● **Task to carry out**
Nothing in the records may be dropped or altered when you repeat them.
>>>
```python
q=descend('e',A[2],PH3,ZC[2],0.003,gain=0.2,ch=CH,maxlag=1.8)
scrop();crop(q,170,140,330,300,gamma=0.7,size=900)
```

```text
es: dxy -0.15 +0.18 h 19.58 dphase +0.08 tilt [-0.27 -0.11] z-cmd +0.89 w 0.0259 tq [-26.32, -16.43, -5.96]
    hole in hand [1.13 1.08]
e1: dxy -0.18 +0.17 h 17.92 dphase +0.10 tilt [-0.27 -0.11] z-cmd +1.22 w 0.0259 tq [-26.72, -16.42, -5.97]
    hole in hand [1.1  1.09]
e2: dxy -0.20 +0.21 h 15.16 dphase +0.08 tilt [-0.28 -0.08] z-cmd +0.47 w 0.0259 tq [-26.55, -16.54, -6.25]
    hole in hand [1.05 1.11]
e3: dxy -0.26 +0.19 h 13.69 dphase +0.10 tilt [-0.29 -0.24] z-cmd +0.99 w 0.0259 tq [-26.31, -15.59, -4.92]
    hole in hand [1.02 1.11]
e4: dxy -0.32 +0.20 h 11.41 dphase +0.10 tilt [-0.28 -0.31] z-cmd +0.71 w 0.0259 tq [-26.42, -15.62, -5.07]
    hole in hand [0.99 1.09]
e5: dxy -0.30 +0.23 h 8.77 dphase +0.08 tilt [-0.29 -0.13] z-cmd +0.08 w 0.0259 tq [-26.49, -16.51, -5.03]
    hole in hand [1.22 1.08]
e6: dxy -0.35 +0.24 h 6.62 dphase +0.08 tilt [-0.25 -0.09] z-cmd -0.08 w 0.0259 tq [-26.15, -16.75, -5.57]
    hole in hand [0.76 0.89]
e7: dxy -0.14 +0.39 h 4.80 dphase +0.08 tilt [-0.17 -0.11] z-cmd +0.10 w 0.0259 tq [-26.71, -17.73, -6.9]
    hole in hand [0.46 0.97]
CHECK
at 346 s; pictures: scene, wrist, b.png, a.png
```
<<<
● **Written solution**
```python
q=descend('e',A[2],PH3,ZC[2],0.003,gain=0.2,ch=CH,maxlag=1.8)
scrop();crop(q,170,140,330,300,gamma=0.7,size=900)
```

```text
es: dxy -0.15 +0.18 h 19.58 dphase +0.08 tilt [-0.27 -0.11] z-cmd +0.89 w 0.0259 tq [-26.32, -16.43, -5.96]
    hole in hand [1.13 1.08]
e1: dxy -0.18 +0.17 h 17.92 dphase +0.10 tilt [-0.27 -0.11] z-cmd +1.22 w 0.0259 tq [-26.72, -16.42, -5.97]
    hole in hand [1.1  1.09]
e2: dxy -0.20 +0.21 h 15.16 dphase +0.08 tilt [-0.28 -0.08] z-cmd +0.47 w 0.0259 tq [-26.55, -16.54, -6.25]
    hole in hand [1.05 1.11]
e3: dxy -0.26 +0.19 h 13.69 dphase +0.10 tilt [-0.29 -0.24] z-cmd +0.99 w 0.0259 tq [-26.31, -15.59, -4.92]
    hole in hand [1.02 1.11]
e4: dxy -0.32 +0.20 h 11.41 dphase +0.10 tilt [-0.28 -0.31] z-cmd +0.71 w 0.0259 tq [-26.42, -15.62, -5.07]
    hole in hand [0.99 1.09]
e5: dxy -0.30 +0.23 h 8.77 dphase +0.08 tilt [-0.29 -0.13] z-cmd +0.08 w 0.0259 tq [-26.49, -16.51, -5.03]
    hole in hand [1.22 1.08]
e6: dxy -0.35 +0.24 h 6.62 dphase +0.08 tilt [-0.25 -0.09] z-cmd -0.08 w 0.0259 tq [-26.15, -16.75, -5.57]
    hole in hand [0.76 0.89]
e7: dxy -0.14 +0.39 h 4.80 dphase +0.08 tilt [-0.17 -0.11] z-cmd +0.10 w 0.0259 tq [-26.71, -17.73, -6.9]
    hole in hand [0.46 0.97]
CHECK
at 346 s; pictures: scene, wrist, b.png, a.png
```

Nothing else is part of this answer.